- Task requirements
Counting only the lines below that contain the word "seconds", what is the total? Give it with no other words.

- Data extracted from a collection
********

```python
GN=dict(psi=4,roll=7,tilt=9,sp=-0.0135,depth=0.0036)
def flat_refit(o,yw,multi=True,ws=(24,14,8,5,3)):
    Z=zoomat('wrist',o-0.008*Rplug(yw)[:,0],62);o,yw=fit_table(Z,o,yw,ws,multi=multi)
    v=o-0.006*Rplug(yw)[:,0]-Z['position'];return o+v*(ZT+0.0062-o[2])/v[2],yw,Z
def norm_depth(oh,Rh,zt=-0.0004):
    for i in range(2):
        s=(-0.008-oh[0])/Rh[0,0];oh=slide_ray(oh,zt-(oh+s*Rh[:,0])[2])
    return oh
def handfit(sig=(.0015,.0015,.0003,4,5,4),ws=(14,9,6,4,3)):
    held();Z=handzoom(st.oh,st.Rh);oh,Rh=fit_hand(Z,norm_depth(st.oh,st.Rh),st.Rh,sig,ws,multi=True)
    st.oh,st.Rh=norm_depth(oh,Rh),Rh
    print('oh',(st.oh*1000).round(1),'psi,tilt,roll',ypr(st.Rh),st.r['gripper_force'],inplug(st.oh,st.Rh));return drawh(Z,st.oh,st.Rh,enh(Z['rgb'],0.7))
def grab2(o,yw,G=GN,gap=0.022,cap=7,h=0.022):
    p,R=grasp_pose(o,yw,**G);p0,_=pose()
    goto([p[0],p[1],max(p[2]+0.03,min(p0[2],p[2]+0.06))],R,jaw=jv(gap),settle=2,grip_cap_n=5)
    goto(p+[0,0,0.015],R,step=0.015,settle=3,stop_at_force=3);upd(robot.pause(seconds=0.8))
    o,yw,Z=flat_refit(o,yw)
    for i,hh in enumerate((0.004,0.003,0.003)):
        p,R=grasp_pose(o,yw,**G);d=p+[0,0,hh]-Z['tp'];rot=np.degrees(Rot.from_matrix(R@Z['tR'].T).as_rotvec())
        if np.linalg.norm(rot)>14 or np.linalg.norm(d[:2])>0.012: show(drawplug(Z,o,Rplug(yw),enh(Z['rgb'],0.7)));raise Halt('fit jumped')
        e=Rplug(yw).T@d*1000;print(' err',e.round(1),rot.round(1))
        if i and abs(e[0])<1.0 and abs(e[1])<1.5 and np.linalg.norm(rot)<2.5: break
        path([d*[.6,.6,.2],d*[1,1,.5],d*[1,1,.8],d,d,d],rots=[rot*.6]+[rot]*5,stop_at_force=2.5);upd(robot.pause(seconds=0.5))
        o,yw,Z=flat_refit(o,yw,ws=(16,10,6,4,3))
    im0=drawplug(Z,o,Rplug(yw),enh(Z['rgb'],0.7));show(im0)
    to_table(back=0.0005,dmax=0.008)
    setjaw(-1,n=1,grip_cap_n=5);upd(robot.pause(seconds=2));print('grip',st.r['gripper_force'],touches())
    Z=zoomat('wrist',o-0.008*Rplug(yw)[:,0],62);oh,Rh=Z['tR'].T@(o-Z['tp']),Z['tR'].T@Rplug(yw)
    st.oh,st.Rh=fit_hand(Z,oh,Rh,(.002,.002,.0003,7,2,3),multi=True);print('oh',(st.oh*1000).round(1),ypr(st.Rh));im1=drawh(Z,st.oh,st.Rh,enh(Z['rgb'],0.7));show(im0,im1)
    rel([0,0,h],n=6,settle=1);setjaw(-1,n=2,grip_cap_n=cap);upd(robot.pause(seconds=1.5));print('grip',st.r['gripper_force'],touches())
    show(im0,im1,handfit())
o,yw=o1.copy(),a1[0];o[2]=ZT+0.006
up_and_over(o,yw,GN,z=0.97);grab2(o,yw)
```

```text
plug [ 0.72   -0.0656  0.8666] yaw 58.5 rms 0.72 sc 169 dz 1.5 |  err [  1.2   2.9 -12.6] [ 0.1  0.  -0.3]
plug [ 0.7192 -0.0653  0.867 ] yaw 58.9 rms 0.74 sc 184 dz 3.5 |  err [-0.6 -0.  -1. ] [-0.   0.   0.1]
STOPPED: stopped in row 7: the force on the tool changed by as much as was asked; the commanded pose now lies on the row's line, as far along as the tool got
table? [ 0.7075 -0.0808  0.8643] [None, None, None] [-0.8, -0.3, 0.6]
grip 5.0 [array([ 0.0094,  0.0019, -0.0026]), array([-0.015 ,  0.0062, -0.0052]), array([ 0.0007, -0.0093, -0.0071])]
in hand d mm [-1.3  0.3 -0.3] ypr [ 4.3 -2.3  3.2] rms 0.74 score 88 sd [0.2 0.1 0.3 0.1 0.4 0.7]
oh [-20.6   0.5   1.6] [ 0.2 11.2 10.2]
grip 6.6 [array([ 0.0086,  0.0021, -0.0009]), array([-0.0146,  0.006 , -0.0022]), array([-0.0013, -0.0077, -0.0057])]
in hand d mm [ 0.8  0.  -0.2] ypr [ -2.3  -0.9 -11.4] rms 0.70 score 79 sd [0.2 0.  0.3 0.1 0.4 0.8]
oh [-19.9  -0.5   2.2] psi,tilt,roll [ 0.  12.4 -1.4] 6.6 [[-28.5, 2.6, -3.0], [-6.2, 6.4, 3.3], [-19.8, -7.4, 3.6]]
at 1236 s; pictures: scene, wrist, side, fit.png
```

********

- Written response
4